On 11.06.2015 10:13, Daniel P. Berrange wrote:
On Wed, Jun 10, 2015 at 09:20:40PM +0000, Vivi L wrote:
> Michal Privoznik <mprivozn <at> redhat.com> writes:
>
>>
>> On 10.06.2015 01:05, Vivi L wrote:
>>> Kashyap Chamarthy <kchamart <at> redhat.com> writes:
>>>
>>>
>>>> You might want re-test by explicitly setting the 'page' element
and
>>>> 'size' attribute?
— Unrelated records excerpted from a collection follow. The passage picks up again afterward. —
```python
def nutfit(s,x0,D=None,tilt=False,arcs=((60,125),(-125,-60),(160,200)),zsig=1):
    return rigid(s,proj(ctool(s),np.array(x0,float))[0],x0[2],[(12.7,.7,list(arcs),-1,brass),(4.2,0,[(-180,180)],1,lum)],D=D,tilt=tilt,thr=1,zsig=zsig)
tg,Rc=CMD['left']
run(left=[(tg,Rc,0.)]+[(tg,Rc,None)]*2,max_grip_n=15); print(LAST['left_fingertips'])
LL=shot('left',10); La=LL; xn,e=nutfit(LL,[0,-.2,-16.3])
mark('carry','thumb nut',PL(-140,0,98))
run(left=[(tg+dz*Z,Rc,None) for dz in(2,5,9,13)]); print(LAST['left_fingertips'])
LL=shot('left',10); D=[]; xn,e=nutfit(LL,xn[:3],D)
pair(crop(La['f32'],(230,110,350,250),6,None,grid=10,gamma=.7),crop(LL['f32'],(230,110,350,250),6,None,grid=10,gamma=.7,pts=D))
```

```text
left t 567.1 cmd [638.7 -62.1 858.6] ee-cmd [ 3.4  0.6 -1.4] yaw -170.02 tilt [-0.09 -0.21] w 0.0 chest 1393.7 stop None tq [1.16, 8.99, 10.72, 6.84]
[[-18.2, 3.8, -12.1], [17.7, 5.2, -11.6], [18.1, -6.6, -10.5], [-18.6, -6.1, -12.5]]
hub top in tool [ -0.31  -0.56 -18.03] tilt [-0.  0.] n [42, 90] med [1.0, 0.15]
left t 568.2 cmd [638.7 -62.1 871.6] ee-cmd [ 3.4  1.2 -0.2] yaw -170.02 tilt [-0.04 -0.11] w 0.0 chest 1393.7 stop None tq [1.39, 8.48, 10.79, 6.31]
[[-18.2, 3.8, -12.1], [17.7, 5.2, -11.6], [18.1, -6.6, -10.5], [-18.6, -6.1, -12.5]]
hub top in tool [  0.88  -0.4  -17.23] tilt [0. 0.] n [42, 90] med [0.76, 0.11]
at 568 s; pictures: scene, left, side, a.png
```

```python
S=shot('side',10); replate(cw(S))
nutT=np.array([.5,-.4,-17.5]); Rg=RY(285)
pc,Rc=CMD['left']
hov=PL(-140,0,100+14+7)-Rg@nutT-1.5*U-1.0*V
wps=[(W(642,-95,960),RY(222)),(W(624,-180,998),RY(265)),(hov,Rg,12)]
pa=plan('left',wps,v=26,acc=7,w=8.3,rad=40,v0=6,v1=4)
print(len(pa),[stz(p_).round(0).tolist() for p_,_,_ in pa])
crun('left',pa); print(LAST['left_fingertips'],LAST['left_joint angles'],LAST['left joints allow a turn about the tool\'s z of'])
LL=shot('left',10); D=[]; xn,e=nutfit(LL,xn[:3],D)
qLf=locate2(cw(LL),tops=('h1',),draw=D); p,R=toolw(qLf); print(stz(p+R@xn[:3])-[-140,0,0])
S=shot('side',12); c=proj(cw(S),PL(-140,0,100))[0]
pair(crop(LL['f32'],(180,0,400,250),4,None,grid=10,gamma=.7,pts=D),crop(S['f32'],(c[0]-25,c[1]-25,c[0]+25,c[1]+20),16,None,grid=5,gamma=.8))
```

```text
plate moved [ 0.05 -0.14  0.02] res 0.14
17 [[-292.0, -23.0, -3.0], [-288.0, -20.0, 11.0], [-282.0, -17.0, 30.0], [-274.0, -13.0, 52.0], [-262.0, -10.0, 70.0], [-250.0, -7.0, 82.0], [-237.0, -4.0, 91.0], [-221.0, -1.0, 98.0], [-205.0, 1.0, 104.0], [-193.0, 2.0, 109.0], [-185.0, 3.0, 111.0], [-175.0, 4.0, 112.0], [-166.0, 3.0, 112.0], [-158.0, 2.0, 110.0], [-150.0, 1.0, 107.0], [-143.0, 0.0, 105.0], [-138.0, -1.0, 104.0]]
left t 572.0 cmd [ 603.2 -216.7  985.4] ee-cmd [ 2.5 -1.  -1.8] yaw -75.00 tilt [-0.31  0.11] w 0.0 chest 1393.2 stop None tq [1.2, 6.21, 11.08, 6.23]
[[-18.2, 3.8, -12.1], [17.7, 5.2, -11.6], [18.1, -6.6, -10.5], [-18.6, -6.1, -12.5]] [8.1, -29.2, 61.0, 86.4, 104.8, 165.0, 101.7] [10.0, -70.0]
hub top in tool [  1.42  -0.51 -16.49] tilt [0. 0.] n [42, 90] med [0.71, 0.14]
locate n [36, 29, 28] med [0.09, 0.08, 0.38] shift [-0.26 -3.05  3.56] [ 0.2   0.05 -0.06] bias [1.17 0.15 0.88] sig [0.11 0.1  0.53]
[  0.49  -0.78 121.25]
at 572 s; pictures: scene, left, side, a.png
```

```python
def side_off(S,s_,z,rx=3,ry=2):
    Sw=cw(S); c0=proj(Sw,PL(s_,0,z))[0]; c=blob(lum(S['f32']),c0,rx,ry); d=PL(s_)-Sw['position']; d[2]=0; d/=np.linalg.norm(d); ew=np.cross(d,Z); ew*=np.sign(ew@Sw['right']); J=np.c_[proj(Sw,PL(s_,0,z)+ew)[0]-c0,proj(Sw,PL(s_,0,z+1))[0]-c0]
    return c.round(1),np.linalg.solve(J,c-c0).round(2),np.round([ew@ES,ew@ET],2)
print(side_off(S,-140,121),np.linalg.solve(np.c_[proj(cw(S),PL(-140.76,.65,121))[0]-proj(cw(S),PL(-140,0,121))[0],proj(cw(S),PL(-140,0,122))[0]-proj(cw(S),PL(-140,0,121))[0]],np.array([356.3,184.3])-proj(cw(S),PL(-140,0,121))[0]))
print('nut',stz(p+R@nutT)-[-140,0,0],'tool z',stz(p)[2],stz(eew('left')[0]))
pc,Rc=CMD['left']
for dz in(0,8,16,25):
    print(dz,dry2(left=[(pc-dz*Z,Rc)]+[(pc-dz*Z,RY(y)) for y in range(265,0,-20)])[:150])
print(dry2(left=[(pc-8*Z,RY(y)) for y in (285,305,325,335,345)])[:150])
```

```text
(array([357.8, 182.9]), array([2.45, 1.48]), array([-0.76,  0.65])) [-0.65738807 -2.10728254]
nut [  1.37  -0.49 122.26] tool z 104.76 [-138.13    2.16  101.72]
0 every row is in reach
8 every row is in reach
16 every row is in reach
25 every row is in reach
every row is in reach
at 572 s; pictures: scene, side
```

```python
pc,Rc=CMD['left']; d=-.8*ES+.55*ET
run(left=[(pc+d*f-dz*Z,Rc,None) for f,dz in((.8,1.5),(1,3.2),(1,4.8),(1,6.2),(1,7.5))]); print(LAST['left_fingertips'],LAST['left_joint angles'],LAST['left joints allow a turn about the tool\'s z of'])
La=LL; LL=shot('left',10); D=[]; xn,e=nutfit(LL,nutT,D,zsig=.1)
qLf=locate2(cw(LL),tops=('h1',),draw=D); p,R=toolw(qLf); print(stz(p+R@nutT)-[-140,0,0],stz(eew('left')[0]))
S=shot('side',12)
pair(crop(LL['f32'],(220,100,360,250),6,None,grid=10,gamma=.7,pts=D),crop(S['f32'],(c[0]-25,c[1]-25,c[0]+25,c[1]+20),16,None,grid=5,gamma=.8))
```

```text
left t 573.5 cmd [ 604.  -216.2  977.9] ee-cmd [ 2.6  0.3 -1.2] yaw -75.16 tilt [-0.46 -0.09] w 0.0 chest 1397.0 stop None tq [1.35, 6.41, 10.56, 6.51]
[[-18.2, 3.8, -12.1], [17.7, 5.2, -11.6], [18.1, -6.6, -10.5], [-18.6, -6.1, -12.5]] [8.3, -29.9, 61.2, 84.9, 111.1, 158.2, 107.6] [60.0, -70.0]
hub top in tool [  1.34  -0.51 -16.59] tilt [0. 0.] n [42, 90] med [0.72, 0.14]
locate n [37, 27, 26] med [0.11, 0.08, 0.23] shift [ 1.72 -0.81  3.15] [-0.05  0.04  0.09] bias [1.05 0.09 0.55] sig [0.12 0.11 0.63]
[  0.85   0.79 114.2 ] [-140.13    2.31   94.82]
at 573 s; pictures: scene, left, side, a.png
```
From my test, I had something like this:
>>>>
>>>> $ virsh dumpxml f21-vm | grep hugepages -B3 -A2
>>>> <memory unit='KiB'>2000896</memory>
>>>> <currentMemory
unit='KiB'>2000000</currentMemory>
>>>> <memoryBacking>
>>>> <hugepages>
>>>> <page size='2048' unit='KiB'
nodeset='0'/>
>>>> </hugepages>
>>>> </memoryBacking>
>>>> <vcpu placement='static'>8</vcpu>
>>>>
>>>> I haven't tested this exhaustively, but some basic test notes here:
>>>>
>>>>
https://kashyapc.fedorapeople.org/virt/test-hugepages-with-libvirt.txt
>>>
>>> Current QEMU does not support setting <page> element. Could it be the
>>> cause of my aforementioned problem?
>>>
>>> unsupported configuration: huge pages per NUMA node are not supported
>>> with this QEMU
>>>
>>
>> So this is explanation why the memory for you guest is not backed by
>> hugepages.
>
> I thought setting hugepages per NUMA node is a nice-to-have feature.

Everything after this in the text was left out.